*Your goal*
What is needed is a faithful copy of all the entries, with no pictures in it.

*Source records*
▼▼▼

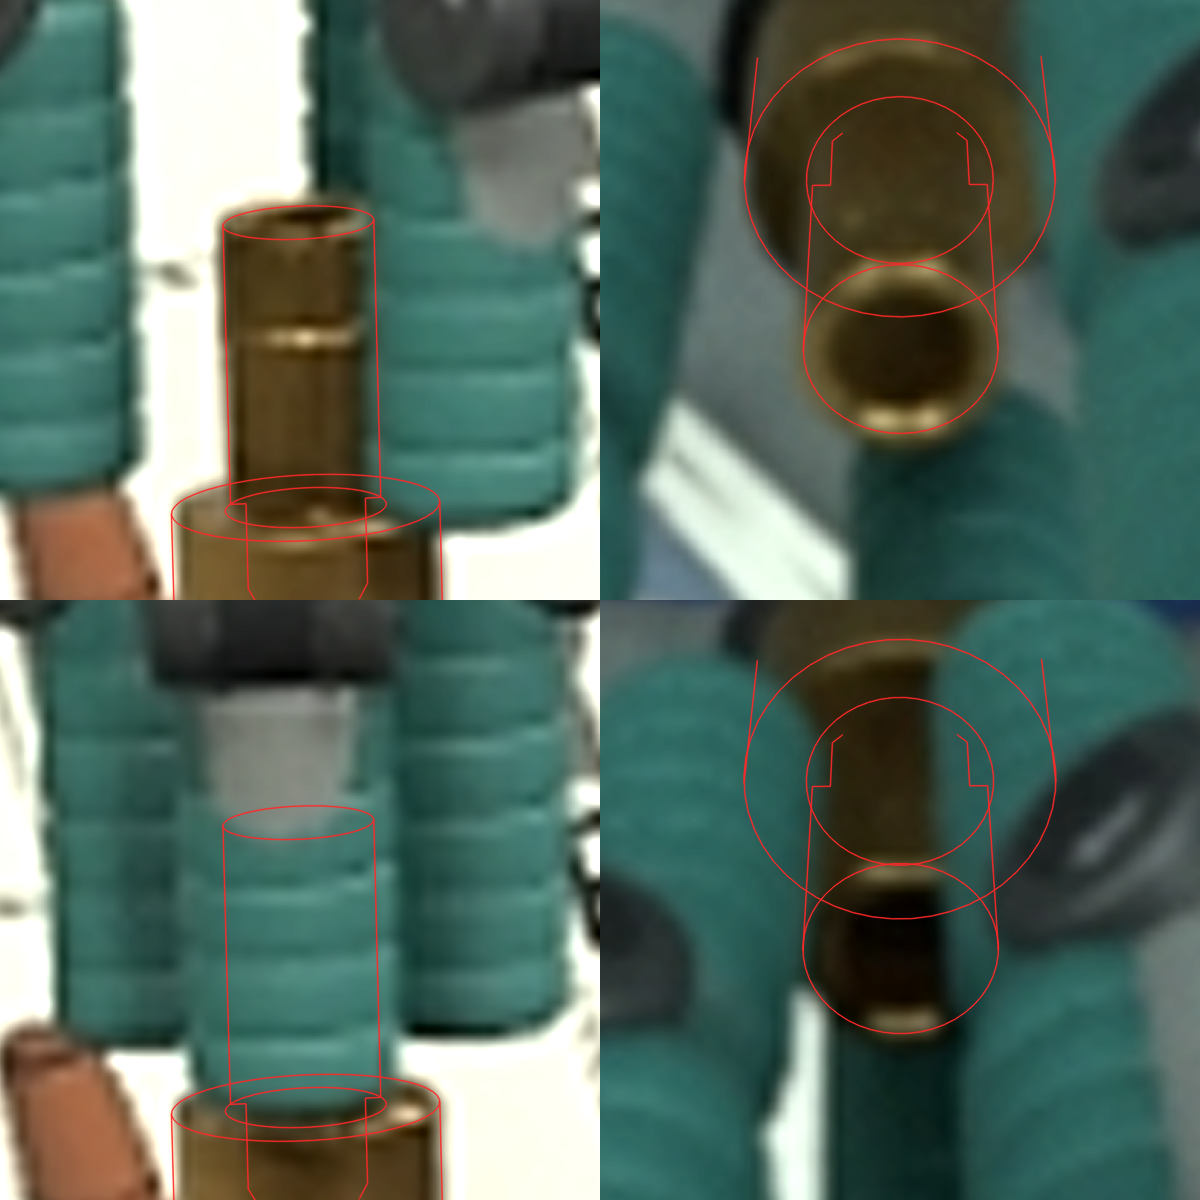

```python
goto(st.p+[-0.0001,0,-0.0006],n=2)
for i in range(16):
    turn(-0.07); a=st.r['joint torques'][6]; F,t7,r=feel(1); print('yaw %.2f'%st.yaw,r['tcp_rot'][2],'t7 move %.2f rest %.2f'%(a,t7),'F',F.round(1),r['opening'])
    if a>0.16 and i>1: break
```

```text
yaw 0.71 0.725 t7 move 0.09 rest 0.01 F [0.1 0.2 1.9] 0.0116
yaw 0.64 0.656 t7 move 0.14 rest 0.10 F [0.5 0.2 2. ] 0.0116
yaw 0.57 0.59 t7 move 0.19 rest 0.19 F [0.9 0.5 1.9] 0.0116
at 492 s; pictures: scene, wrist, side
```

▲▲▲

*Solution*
```python
goto(st.p+[-0.0001,0,-0.0006],n=2)
for i in range(16):
    turn(-0.07); a=st.r['joint torques'][6]; F,t7,r=feel(1); print('yaw %.2f'%st.yaw,r['tcp_rot'][2],'t7 move %.2f rest %.2f'%(a,t7),'F',F.round(1),r['opening'])
    if a>0.16 and i>1: break
```

```text
yaw 0.71 0.725 t7 move 0.09 rest 0.01 F [0.1 0.2 1.9] 0.0116
yaw 0.64 0.656 t7 move 0.14 rest 0.10 F [0.5 0.2 2. ] 0.0116
yaw 0.57 0.59 t7 move 0.19 rest 0.19 F [0.9 0.5 1.9] 0.0116
at 492 s; pictures: scene, wrist, side
```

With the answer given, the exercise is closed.